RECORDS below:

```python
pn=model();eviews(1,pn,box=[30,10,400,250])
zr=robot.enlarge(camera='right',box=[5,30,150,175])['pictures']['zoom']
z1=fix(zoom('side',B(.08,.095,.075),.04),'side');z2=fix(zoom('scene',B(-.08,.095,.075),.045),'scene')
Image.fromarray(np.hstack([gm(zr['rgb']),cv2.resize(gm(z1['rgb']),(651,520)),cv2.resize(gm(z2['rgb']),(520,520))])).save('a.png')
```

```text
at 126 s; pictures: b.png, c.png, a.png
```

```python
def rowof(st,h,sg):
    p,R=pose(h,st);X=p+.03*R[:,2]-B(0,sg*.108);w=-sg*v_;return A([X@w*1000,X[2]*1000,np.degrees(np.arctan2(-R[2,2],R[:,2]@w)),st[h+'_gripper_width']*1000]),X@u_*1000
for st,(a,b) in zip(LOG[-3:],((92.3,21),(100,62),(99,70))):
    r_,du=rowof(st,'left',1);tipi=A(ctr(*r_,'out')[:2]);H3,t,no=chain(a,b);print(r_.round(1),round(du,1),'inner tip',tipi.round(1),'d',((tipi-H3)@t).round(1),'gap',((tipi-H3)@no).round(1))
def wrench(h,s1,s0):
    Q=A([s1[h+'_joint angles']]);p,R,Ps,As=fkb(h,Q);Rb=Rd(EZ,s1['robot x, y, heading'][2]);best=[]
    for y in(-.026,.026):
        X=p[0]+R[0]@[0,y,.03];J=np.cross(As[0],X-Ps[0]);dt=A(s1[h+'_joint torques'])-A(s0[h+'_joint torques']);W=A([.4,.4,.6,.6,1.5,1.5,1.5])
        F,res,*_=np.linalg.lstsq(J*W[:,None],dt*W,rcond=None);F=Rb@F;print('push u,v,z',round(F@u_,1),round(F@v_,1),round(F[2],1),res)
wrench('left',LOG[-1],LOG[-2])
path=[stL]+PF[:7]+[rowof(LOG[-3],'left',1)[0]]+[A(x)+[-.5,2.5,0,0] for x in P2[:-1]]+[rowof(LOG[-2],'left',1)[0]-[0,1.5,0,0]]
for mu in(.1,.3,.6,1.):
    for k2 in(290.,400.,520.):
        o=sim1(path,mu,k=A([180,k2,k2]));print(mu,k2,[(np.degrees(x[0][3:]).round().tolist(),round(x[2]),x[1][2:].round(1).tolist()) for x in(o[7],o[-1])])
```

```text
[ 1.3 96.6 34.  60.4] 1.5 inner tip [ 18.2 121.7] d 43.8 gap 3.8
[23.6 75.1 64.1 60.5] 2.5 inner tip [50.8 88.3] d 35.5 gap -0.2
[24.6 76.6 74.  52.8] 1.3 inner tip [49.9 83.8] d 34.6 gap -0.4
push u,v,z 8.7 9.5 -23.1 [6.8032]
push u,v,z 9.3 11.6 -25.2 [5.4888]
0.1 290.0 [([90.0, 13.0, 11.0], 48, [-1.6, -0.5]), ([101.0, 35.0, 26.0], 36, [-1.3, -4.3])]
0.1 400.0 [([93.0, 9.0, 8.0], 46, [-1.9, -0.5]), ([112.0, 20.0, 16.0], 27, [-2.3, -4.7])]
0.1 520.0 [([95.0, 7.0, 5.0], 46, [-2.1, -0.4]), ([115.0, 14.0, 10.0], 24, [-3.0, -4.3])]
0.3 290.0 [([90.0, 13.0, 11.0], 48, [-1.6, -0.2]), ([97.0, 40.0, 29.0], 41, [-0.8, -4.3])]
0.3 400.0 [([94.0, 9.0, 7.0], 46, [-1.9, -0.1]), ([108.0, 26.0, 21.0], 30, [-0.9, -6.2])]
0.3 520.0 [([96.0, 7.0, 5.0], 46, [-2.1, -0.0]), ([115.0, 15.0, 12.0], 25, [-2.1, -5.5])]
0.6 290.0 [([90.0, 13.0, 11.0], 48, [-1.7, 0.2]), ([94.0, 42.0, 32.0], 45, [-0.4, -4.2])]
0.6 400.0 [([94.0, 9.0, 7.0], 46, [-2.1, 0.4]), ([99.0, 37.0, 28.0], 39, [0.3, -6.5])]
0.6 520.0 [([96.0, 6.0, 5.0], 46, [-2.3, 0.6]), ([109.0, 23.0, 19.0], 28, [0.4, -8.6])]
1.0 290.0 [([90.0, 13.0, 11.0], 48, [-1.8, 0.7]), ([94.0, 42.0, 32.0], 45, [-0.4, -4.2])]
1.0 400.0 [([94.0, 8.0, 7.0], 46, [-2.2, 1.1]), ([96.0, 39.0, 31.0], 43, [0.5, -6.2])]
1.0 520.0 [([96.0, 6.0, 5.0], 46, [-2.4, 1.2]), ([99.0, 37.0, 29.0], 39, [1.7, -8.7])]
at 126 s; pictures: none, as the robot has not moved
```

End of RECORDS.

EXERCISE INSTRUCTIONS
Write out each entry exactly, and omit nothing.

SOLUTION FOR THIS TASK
```python
pn=model();eviews(1,pn,box=[30,10,400,250])
zr=robot.enlarge(camera='right',box=[5,30,150,175])['pictures']['zoom']
z1=fix(zoom('side',B(.08,.095,.075),.04),'side');z2=fix(zoom('scene',B(-.08,.095,.075),.045),'scene')
Image.fromarray(np.hstack([gm(zr['rgb']),cv2.resize(gm(z1['rgb']),(651,520)),cv2.resize(gm(z2['rgb']),(520,520))])).save('a.png')
```

```text
at 126 s; pictures: b.png, c.png, a.png
```

```python
def rowof(st,h,sg):
    p,R=pose(h,st);X=p+.03*R[:,2]-B(0,sg*.108);w=-sg*v_;return A([X@w*1000,X[2]*1000,np.degrees(np.arctan2(-R[2,2],R[:,2]@w)),st[h+'_gripper_width']*1000]),X@u_*1000
for st,(a,b) in zip(LOG[-3:],((92.3,21),(100,62),(99,70))):
    r_,du=rowof(st,'left',1);tipi=A(ctr(*r_,'out')[:2]);H3,t,no=chain(a,b);print(r_.round(1),round(du,1),'inner tip',tipi.round(1),'d',((tipi-H3)@t).round(1),'gap',((tipi-H3)@no).round(1))
def wrench(h,s1,s0):
    Q=A([s1[h+'_joint angles']]);p,R,Ps,As=fkb(h,Q);Rb=Rd(EZ,s1['robot x, y, heading'][2]);best=[]
    for y in(-.026,.026):
        X=p[0]+R[0]@[0,y,.03];J=np.cross(As[0],X-Ps[0]);dt=A(s1[h+'_joint torques'])-A(s0[h+'_joint torques']);W=A([.4,.4,.6,.6,1.5,1.5,1.5])
        F,res,*_=np.linalg.lstsq(J*W[:,None],dt*W,rcond=None);F=Rb@F;print('push u,v,z',round(F@u_,1),round(F@v_,1),round(F[2],1),res)
wrench('left',LOG[-1],LOG[-2])
path=[stL]+PF[:7]+[rowof(LOG[-3],'left',1)[0]]+[A(x)+[-.5,2.5,0,0] for x in P2[:-1]]+[rowof(LOG[-2],'left',1)[0]-[0,1.5,0,0]]
for mu in(.1,.3,.6,1.):
    for k2 in(290.,400.,520.):
        o=sim1(path,mu,k=A([180,k2,k2]));print(mu,k2,[(np.degrees(x[0][3:]).round().tolist(),round(x[2]),x[1][2:].round(1).tolist()) for x in(o[7],o[-1])])
```

```text
[ 1.3 96.6 34.  60.4] 1.5 inner tip [ 18.2 121.7] d 43.8 gap 3.8
[23.6 75.1 64.1 60.5] 2.5 inner tip [50.8 88.3] d 35.5 gap -0.2
[24.6 76.6 74.  52.8] 1.3 inner tip [49.9 83.8] d 34.6 gap -0.4
push u,v,z 8.7 9.5 -23.1 [6.8032]
push u,v,z 9.3 11.6 -25.2 [5.4888]
0.1 290.0 [([90.0, 13.0, 11.0], 48, [-1.6, -0.5]), ([101.0, 35.0, 26.0], 36, [-1.3, -4.3])]
0.1 400.0 [([93.0, 9.0, 8.0], 46, [-1.9, -0.5]), ([112.0, 20.0, 16.0], 27, [-2.3, -4.7])]
0.1 520.0 [([95.0, 7.0, 5.0], 46, [-2.1, -0.4]), ([115.0, 14.0, 10.0], 24, [-3.0, -4.3])]
0.3 290.0 [([90.0, 13.0, 11.0], 48, [-1.6, -0.2]), ([97.0, 40.0, 29.0], 41, [-0.8, -4.3])]
0.3 400.0 [([94.0, 9.0, 7.0], 46, [-1.9, -0.1]), ([108.0, 26.0, 21.0], 30, [-0.9, -6.2])]
0.3 520.0 [([96.0, 7.0, 5.0], 46, [-2.1, -0.0]), ([115.0, 15.0, 12.0], 25, [-2.1, -5.5])]
0.6 290.0 [([90.0, 13.0, 11.0], 48, [-1.7, 0.2]), ([94.0, 42.0, 32.0], 45, [-0.4, -4.2])]
0.6 400.0 [([94.0, 9.0, 7.0], 46, [-2.1, 0.4]), ([99.0, 37.0, 28.0], 39, [0.3, -6.5])]
0.6 520.0 [([96.0, 6.0, 5.0], 46, [-2.3, 0.6]), ([109.0, 23.0, 19.0], 28, [0.4, -8.6])]
1.0 290.0 [([90.0, 13.0, 11.0], 48, [-1.8, 0.7]), ([94.0, 42.0, 32.0], 45, [-0.4, -4.2])]
1.0 400.0 [([94.0, 8.0, 7.0], 46, [-2.2, 1.1]), ([96.0, 39.0, 31.0], 43, [0.5, -6.2])]
1.0 520.0 [([96.0, 6.0, 5.0], 46, [-2.4, 1.2]), ([99.0, 37.0, 29.0], 39, [1.7, -8.7])]
at 126 s; pictures: none, as the robot has not moved
```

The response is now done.